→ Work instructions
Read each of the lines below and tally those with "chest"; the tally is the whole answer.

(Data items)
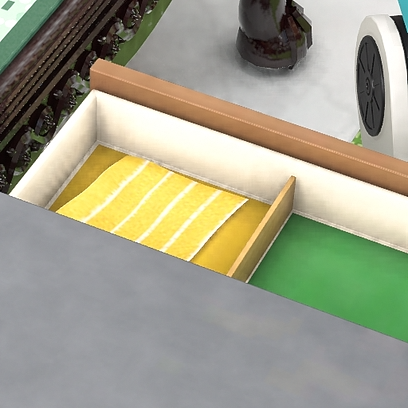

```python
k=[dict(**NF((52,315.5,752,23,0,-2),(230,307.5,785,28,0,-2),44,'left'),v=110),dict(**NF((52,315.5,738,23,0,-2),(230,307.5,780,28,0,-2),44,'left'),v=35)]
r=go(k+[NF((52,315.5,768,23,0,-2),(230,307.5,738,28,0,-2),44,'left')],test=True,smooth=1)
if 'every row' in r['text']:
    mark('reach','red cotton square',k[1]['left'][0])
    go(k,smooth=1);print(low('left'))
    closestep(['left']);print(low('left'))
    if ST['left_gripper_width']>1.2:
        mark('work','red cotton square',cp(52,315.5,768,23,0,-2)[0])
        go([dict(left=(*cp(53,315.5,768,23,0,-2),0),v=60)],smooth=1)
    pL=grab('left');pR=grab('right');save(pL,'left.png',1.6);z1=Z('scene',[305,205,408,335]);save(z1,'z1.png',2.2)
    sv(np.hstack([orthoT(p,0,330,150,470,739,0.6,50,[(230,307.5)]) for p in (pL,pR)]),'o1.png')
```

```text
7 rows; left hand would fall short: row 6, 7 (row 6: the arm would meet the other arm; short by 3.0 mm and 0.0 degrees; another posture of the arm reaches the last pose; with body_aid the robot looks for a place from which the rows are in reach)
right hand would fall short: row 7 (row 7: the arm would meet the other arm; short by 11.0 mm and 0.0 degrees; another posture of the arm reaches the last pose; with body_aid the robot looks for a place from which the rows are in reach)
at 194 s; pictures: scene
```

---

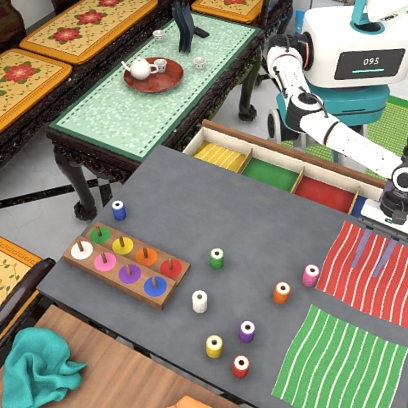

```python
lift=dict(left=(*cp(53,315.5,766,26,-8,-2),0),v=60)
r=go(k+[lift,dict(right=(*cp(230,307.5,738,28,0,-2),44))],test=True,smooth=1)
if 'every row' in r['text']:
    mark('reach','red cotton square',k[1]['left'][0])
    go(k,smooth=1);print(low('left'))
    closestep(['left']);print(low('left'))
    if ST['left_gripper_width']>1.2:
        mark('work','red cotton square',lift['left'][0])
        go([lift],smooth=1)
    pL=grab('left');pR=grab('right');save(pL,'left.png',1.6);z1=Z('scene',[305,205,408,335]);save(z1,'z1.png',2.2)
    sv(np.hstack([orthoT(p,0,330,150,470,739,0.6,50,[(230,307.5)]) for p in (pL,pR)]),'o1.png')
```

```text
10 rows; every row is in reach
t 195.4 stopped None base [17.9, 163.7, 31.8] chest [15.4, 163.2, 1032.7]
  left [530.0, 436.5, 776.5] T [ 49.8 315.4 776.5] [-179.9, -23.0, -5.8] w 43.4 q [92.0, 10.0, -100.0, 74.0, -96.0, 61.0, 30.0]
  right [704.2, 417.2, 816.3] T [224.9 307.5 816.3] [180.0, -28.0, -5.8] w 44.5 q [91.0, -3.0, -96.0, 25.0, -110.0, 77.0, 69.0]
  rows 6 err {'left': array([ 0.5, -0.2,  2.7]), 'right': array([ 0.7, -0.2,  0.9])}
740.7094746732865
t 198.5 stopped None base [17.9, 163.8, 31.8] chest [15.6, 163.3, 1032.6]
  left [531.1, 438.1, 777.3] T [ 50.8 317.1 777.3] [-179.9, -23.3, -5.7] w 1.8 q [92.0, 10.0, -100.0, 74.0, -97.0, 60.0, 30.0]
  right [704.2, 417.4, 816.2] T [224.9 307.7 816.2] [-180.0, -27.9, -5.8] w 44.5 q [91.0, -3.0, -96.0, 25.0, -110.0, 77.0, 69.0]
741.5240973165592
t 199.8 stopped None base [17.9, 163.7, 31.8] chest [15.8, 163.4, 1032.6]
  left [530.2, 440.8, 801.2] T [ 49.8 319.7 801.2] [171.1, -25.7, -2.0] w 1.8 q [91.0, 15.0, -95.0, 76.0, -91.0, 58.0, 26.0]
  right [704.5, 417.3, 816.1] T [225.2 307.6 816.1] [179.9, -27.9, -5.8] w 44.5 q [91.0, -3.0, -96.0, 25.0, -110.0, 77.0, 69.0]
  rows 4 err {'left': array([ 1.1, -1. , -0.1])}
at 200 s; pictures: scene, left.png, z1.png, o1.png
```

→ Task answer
3